One possible explanation for the worse outcomes among obese men is that operating on obese men can be technically challenging. Prior studies showed that obesity is associated with capsular incision, reflecting a less-than ideal operation.35 However, obesity remained associated with poor outcome even after adjusting for pathological features including margin status,2, 36 suggesting poor technique alone cannot explain the association between obesity and aggressive PC. Potential mechanisms that may link obesity with poor outcomes include higher serum insulin, insulin-like growth factor-1, and leptin and lower adiponectin levels in obese men.37 In addition, obese men tend to have lower serum testosterone, which some studies have linked with an increased risk of aggressive PC.38 Also, obesity is associated with excess inflammation that may promote the development of more aggressive tumors.4 Finally, in regards to outcomes after ADT, there is a suggestion that traditional ADT, which is given in fixed doses not adjusted for body surface area, results in less effective testosterone suppression in obese men.39 Given data linking better testosterone suppression with lower risks for CRPC and PCSM,40 poor androgen suppression in obese men may contribute to an already underlying more aggressive biology.

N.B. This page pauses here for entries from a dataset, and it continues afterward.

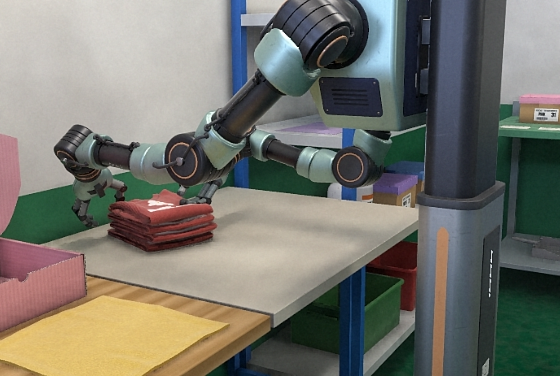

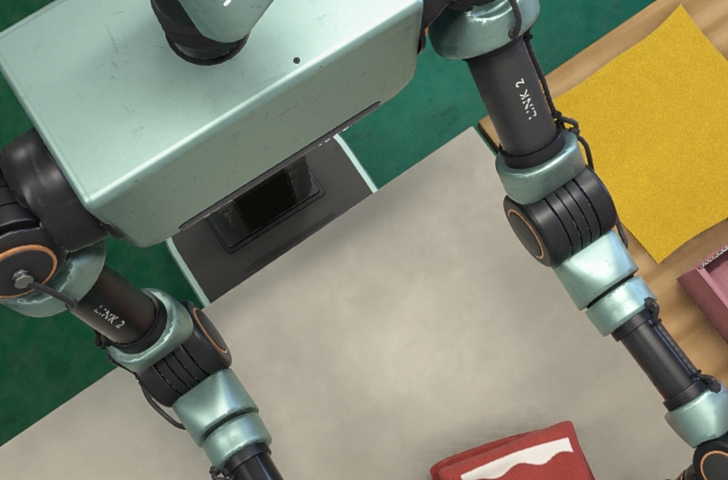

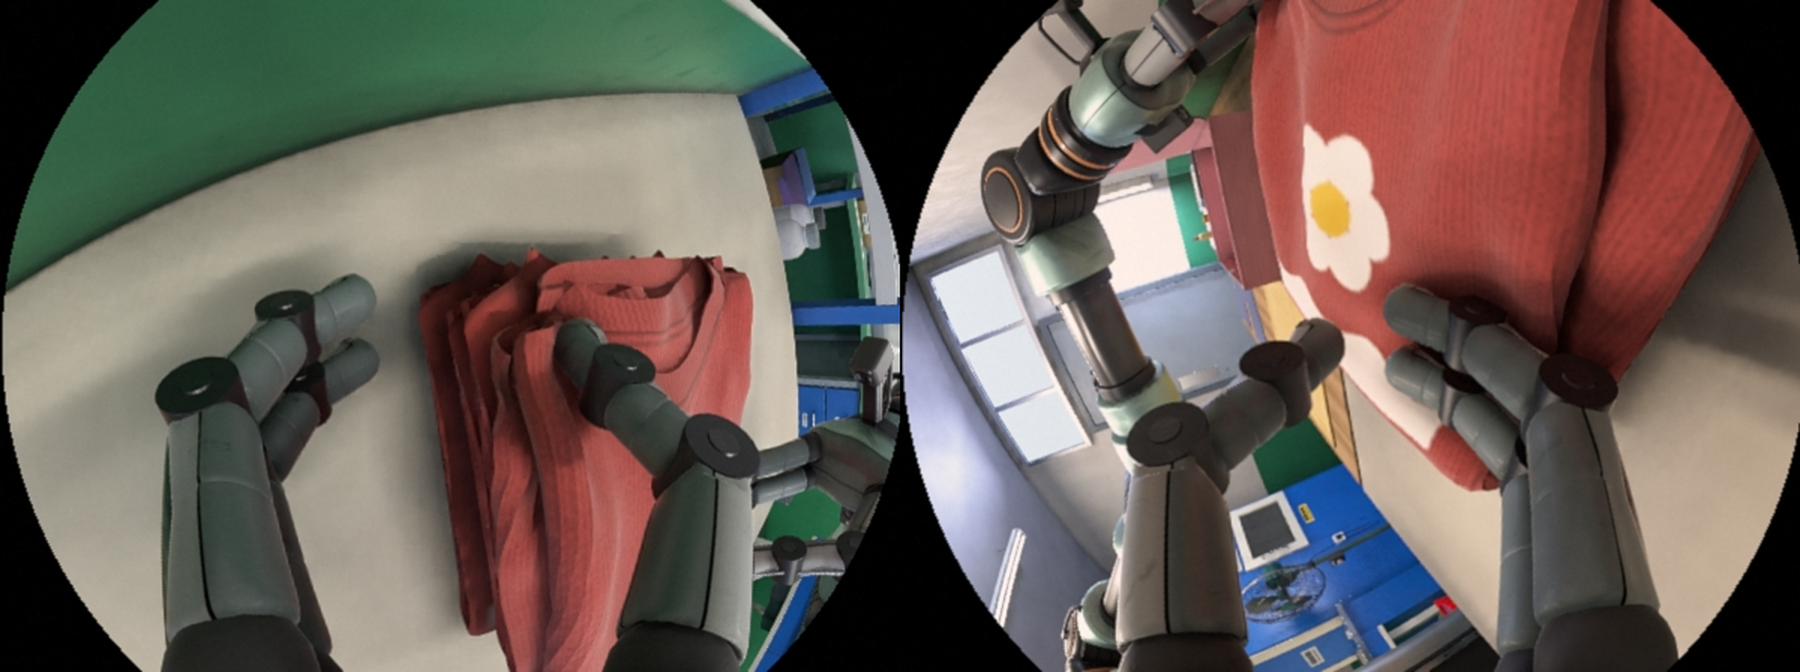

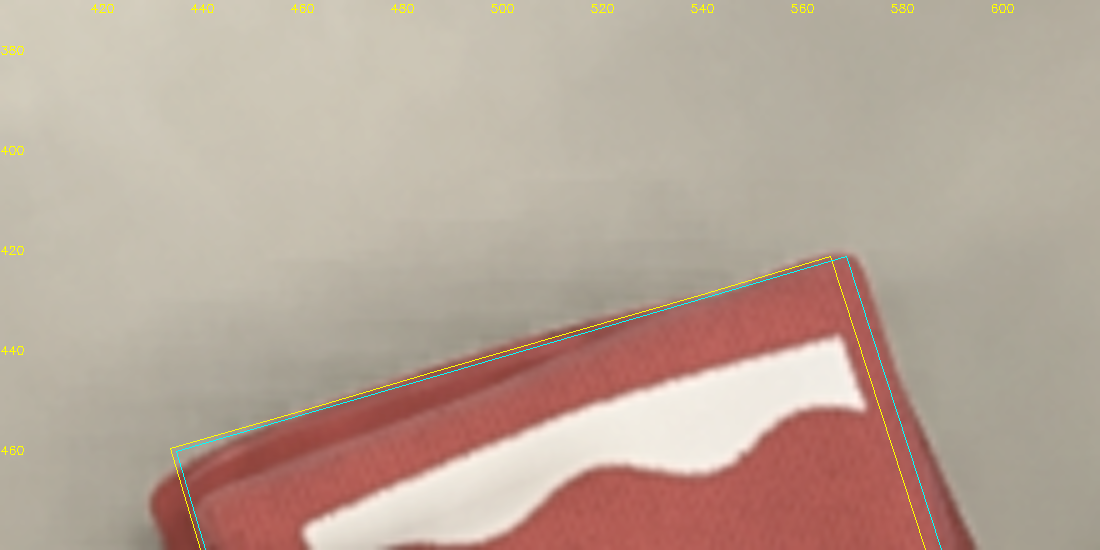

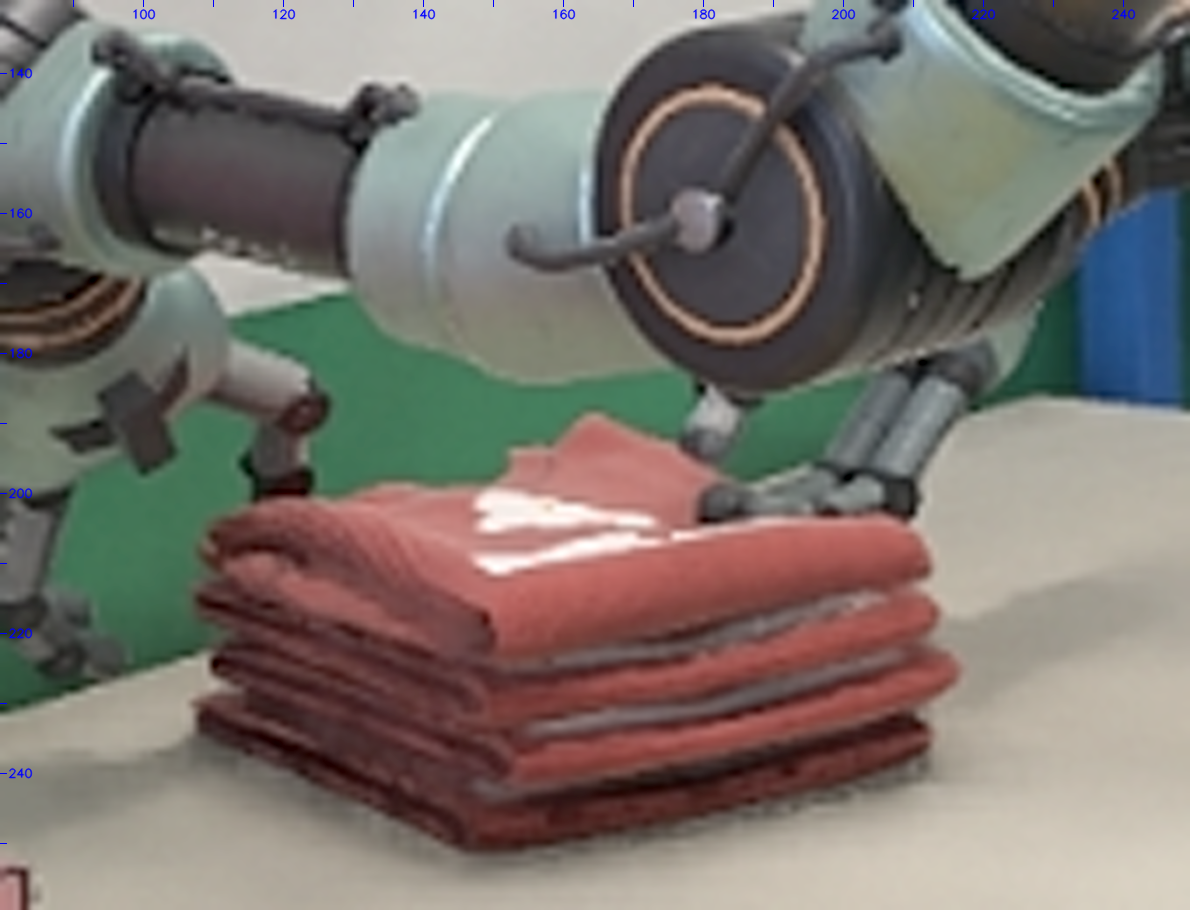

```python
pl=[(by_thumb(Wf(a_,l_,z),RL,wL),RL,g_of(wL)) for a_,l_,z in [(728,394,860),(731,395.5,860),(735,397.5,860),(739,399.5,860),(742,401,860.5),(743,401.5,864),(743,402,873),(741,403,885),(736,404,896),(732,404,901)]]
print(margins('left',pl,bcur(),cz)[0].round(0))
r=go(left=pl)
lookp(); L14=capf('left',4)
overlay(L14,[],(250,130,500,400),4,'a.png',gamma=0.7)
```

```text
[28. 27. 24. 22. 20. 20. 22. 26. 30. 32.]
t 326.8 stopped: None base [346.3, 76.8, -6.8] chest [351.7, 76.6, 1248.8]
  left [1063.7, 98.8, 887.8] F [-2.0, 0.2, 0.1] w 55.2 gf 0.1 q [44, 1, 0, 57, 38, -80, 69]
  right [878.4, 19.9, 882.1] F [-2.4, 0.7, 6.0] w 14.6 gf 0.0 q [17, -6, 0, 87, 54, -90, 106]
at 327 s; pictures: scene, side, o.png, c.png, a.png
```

Our study was retrospective and only included men from the VA system. Whether these results apply to the general population is unknown. Height and weight were not obtained in a standardized manner and are subject to human error in measurement. However, errors in BMI measurement would tend to bias the results toward the null, not create positive associations as observed in our study. Testosterone levels were unavailable to confirm castration after ADT. We only studied men who underwent RP; whether these findings apply to men undergoing other treatments is unknown. Although we did not adjust for other treatments received between the time of BCR and PC death, we found that obese men were in general either equally or more likely to receive salvage treatments. Certainly there were no data to suggest obese men were less likely to receive salvage treatments. Thus, decreased receipt of these therapies cannot explain the association between obesity and PCSM. Also, the number of events was modest. As such, there are potential concerns that our multivariable models may be overfitted. To account for this, we focused on the crude analyses as our primary outcome for these later outcomes of PCSM and CRPC. However, the results of our multivariable models were nearly the same as the unadjusted models, minimizing concerns that our adjusted models were overfitted. Nonetheless, larger studies with longer follow-up are needed to confirm our results. Finally, our results support an association between obesity and PCSM. This does not imply obesity causes more aggressive PC. Rather, obesity may be associated with other factors such as poor diet or lack of exercise, which we could not adjust for, which may explain this association. More work is needed to understand the potential explanations for the obesity-aggressive PC link.

In summary, our study supports the hypothesis that overweight and obese men are at an increased risk of PCSM. Further studies using larger populations with longer follow-up are necessary to validate these findings, but if validated, these findings suggest BMI may be a modifiable risk factor for PCSM after RP.